Data has continued to accumulate suggesting the UK’s controversial decision to delay the second dose of COVID-19 vaccination may have been a reasonable one. Still, debate does remain over the use of a dosing strategy unsupported by solid clinical trial evidence.
Public Health England has said that early data from the SIREN study “shows a promising impact on infection in healthcare workers aged under 65,” with the first dose of the Pfizer/BioNTech vaccine capable of reducing that risk by more than 70%. The data suggest the vaccine is interrupting virus transmission, rather than just limiting disease severity.
According to PHE: “This data shows clear protection from the first dose, particularly against severe disease, supporting the decision to maximise the number of people vaccinated with a single dose, as advised by the Joint Committee on Vaccination and Immunisation (JCVI).”
A decision was made in early January to prioritise the breadth rather than the depth of the vaccination rollout, allowing up to 12 weeks between the first and second doses rather than the 3-4 weeks used in the clinical trials leading to the vaccines’ approval.
Objections to this plan focussed largely on the lack of data on the longer interval and on the efficacy of the first dose.
Another study, of the AstraZeneca/Oxford University vaccine, was published in The Lancet in February, involving a pooled analysis of available data from three trials. Overall, the vaccine’s efficacy more than 14 days since the first dose was 66.7%, with 1.0% of more than 8,500 participants testing positive for COVID-19 (compared with 2.9% in a control group).
An exploratory analysis that focussed on day 22 to day 90 following only a single dose showed efficacy of 76.0%, and the analysis suggested protection did not wane over that period.
In patients who received two standard doses, efficacy was actually higher in those with a longer interval between the doses. The efficacy was 81.3% in those with an interval of at least 12 weeks, compared with 55.1% in those with an interval below six weeks.
That improvement with a longer interval has not been seen with the other vaccines, and there is still debate over whether the delayed strategy is reasonable. Two experts argued the issue in the New England Journal of Medicine, focusing on the vaccine rollout in the US, where more than 500,000 people have now died of COVID-19 and some have suggested following the UK’s decision to delay the second dose.

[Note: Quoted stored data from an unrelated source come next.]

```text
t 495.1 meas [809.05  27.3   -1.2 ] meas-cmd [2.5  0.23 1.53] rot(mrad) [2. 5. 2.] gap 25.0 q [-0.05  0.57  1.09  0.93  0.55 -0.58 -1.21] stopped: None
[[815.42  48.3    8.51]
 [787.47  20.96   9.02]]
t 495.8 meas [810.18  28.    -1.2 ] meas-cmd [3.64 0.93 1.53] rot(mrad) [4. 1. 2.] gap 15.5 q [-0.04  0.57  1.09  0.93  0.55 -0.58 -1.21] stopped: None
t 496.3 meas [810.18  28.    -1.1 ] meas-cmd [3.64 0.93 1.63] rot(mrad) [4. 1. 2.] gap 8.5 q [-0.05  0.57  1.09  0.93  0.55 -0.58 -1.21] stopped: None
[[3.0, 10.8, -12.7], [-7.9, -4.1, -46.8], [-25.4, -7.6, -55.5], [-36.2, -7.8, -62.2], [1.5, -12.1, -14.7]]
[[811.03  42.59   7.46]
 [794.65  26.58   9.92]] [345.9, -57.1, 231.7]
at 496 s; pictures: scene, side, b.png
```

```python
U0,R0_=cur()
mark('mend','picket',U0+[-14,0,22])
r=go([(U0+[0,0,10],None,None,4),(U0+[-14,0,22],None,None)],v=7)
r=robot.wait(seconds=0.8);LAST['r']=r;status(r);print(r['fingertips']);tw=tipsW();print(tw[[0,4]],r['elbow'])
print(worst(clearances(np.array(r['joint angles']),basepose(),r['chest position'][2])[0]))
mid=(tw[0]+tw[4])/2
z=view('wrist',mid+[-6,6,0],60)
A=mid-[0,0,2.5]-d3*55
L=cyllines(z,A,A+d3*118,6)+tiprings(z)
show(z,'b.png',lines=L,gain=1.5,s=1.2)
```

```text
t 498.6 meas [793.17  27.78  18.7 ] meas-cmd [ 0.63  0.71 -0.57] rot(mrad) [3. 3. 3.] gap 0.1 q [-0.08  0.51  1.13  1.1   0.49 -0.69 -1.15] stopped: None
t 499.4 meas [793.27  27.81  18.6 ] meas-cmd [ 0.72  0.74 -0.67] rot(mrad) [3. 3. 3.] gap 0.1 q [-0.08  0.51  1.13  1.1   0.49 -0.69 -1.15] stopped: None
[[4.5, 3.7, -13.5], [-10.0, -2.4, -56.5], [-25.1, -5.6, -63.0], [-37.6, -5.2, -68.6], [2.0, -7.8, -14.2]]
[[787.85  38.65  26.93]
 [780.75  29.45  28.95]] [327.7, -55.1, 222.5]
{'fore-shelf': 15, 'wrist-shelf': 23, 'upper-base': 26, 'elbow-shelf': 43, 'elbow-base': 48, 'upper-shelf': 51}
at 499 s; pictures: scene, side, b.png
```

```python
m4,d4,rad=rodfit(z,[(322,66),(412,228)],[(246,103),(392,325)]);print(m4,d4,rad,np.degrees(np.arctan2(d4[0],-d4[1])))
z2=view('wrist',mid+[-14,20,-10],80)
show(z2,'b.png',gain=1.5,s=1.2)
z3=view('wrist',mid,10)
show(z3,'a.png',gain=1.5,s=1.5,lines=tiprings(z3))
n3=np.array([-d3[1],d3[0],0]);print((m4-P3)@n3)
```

“Under normal circumstances, the vaccines should be deployed in keeping with the trial protocols. However, the current circumstances — a slow vaccine rollout, a limited vaccine supply, and the recent emergence of more infectious SARS-CoV-2 variants that threaten to outpace our vaccination program — are anything but normal,” wrote Dr Robert Wachter, of the University of California, San Francisco. “This may be a case in which the risks of strict adherence to the plan outweigh the risks of modifying it.”
Dr Nicole Lurie, also of UCSF, argued that modeling studies suggesting a broader rollout could end the pandemic sooner do not account for the potential degradation of the immune response, or for spillover effects of the decision to delay on vaccine acceptance.
“We don’t even know the duration of immunity produced by the two-dose regimen or how dose timing affects immunity in elderly and immunocompromised persons, who account for most hospitalisations and deaths,” she wrote.
In the UK, opposition to the JCVI’s decision points out other issues in the scientific rationale. “The population risk is that the UK’s delayed second dose could strongly favour the emergence of consequential SARS-CoV-2 variants resulting from sub-optimal or partial immunity,” wrote authors led by Dr John Robertson, of the University of Nottingham, in a letter in The Lancet.
As of 24 February, more than 18 million people in the UK have received the first dose of any of the available vaccines, among the fastest per-capita rollout in large countries around the world. Fewer than 700,000 people had yet received a second dose.